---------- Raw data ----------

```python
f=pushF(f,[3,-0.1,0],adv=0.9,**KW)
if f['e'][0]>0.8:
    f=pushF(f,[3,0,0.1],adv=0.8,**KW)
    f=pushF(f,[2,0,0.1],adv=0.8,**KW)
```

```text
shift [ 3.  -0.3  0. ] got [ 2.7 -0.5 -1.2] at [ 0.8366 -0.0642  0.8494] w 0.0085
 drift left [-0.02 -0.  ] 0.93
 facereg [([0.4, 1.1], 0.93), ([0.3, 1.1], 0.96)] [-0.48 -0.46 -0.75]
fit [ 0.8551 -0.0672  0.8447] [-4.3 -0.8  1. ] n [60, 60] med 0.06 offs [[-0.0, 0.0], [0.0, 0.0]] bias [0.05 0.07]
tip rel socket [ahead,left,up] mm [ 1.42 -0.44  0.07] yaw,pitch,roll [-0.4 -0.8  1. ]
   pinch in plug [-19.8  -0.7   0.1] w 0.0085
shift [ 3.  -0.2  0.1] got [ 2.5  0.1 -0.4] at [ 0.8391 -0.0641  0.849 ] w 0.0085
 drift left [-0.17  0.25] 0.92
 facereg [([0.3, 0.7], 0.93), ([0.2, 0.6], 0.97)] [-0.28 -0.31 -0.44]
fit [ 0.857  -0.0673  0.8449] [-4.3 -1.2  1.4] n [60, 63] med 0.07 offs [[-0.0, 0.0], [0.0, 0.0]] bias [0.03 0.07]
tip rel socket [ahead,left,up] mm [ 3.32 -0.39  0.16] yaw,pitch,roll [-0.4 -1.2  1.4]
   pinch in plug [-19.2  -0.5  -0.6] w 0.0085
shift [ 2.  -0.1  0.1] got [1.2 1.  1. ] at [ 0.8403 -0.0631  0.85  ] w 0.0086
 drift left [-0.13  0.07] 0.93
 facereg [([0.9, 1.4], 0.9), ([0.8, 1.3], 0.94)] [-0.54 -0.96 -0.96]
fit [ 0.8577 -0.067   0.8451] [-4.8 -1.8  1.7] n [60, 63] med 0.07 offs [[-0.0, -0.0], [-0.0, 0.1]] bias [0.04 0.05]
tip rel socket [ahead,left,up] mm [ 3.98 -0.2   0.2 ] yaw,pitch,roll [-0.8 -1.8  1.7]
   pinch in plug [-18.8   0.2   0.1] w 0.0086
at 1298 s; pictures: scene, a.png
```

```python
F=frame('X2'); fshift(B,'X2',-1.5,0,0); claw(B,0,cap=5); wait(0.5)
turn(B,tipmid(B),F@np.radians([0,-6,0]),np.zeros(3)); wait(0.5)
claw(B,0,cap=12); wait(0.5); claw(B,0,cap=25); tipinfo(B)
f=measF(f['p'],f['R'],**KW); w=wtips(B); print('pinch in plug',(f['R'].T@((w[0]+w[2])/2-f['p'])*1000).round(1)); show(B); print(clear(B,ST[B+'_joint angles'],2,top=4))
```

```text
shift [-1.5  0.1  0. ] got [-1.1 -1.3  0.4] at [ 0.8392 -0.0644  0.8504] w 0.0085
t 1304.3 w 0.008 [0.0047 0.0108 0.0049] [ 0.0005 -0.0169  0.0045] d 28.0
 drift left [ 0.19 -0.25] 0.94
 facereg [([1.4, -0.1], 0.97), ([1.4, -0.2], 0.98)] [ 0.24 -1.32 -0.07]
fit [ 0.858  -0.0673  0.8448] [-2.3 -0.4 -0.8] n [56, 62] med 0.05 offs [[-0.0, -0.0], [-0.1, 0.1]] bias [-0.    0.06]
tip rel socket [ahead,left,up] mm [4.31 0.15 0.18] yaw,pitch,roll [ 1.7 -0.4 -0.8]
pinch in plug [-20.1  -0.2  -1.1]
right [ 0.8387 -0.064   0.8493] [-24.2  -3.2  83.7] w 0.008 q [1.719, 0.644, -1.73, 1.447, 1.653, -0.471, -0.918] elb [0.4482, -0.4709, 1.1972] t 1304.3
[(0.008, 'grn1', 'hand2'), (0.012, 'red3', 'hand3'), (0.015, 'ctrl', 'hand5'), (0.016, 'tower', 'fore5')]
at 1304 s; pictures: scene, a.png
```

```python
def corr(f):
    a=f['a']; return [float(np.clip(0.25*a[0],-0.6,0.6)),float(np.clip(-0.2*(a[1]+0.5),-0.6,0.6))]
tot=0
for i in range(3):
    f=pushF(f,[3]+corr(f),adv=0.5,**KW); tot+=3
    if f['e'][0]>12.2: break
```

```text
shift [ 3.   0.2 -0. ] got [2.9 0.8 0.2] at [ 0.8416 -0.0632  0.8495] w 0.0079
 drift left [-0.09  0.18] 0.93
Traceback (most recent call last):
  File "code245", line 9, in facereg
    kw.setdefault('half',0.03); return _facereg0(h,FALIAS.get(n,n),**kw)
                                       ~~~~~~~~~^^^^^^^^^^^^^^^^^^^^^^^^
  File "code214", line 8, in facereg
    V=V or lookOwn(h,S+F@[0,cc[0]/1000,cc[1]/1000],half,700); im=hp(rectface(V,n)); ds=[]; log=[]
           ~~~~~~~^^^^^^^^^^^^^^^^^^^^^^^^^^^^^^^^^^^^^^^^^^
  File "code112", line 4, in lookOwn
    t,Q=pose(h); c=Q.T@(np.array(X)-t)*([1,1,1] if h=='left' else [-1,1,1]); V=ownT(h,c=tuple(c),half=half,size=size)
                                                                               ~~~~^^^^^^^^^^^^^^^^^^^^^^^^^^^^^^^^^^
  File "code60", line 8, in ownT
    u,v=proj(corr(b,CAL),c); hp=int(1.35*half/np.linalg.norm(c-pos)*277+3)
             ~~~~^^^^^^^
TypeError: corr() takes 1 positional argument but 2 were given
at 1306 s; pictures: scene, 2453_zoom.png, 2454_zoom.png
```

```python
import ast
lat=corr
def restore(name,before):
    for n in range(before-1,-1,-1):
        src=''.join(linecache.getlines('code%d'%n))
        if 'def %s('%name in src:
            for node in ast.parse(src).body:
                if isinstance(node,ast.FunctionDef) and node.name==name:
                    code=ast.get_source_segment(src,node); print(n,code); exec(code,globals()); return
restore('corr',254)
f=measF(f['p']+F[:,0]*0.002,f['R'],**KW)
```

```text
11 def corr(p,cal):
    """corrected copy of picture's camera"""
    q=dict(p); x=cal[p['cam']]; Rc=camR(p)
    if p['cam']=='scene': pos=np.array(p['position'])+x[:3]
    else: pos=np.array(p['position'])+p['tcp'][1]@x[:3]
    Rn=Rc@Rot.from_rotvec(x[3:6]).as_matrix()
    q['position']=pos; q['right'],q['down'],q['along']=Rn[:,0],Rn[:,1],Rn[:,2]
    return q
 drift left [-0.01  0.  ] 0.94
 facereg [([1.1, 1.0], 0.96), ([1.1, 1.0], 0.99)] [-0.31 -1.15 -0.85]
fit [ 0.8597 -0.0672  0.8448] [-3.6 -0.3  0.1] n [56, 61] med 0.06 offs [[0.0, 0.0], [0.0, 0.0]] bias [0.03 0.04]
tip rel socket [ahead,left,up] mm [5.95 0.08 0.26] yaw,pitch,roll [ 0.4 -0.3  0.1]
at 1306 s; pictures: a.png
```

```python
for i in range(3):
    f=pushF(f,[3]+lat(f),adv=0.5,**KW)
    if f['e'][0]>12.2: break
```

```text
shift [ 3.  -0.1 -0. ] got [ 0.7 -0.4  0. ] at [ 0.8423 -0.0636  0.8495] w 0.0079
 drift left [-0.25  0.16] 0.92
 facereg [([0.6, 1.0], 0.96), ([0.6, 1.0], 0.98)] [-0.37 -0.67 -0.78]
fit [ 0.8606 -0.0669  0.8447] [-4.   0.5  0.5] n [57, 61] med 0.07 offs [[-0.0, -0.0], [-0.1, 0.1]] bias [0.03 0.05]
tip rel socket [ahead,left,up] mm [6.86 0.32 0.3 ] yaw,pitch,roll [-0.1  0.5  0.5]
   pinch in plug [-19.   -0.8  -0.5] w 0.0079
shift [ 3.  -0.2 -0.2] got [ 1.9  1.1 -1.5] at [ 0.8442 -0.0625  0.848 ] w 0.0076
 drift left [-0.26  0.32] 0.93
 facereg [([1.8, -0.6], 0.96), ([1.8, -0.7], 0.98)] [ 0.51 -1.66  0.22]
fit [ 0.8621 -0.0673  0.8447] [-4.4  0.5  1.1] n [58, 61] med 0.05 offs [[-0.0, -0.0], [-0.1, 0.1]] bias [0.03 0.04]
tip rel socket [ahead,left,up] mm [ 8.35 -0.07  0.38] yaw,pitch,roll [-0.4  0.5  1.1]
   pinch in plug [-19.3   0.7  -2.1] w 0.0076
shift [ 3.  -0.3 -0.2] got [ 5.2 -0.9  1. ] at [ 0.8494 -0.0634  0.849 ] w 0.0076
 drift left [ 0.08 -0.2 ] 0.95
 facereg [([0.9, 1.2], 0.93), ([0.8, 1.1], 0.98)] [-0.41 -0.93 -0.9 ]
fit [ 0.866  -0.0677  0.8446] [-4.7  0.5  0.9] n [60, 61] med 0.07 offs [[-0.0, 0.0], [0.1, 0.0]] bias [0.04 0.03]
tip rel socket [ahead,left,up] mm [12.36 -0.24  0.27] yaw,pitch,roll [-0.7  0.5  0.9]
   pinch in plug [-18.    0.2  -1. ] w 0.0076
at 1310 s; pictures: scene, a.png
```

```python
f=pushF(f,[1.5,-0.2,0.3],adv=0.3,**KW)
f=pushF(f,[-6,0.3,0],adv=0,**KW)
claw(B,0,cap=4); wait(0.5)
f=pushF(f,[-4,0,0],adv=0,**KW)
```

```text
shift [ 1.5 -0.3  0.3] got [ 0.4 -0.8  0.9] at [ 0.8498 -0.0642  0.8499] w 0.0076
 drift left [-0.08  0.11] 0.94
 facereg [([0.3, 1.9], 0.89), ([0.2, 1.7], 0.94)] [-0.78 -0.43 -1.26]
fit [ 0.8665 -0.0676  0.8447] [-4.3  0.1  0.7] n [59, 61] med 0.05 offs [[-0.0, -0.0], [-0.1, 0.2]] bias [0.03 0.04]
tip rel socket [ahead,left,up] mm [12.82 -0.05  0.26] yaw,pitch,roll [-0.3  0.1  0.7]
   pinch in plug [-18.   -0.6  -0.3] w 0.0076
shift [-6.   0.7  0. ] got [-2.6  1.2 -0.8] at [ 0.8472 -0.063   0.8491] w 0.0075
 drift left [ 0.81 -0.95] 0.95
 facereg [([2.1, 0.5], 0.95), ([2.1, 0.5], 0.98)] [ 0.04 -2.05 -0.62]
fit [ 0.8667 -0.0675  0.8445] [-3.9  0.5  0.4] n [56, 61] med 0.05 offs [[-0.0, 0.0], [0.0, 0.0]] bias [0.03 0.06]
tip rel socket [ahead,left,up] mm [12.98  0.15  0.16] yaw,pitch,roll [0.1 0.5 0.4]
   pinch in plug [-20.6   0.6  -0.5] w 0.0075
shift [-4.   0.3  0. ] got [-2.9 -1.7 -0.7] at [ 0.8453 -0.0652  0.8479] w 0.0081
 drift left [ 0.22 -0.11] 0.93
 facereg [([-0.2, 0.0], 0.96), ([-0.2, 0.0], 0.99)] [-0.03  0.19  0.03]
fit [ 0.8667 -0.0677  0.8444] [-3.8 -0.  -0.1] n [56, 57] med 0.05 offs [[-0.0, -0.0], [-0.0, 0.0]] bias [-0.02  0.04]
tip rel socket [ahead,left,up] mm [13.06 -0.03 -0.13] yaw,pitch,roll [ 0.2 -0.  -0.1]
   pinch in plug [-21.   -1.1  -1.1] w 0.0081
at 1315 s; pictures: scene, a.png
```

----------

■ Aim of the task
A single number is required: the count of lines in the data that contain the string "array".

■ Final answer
3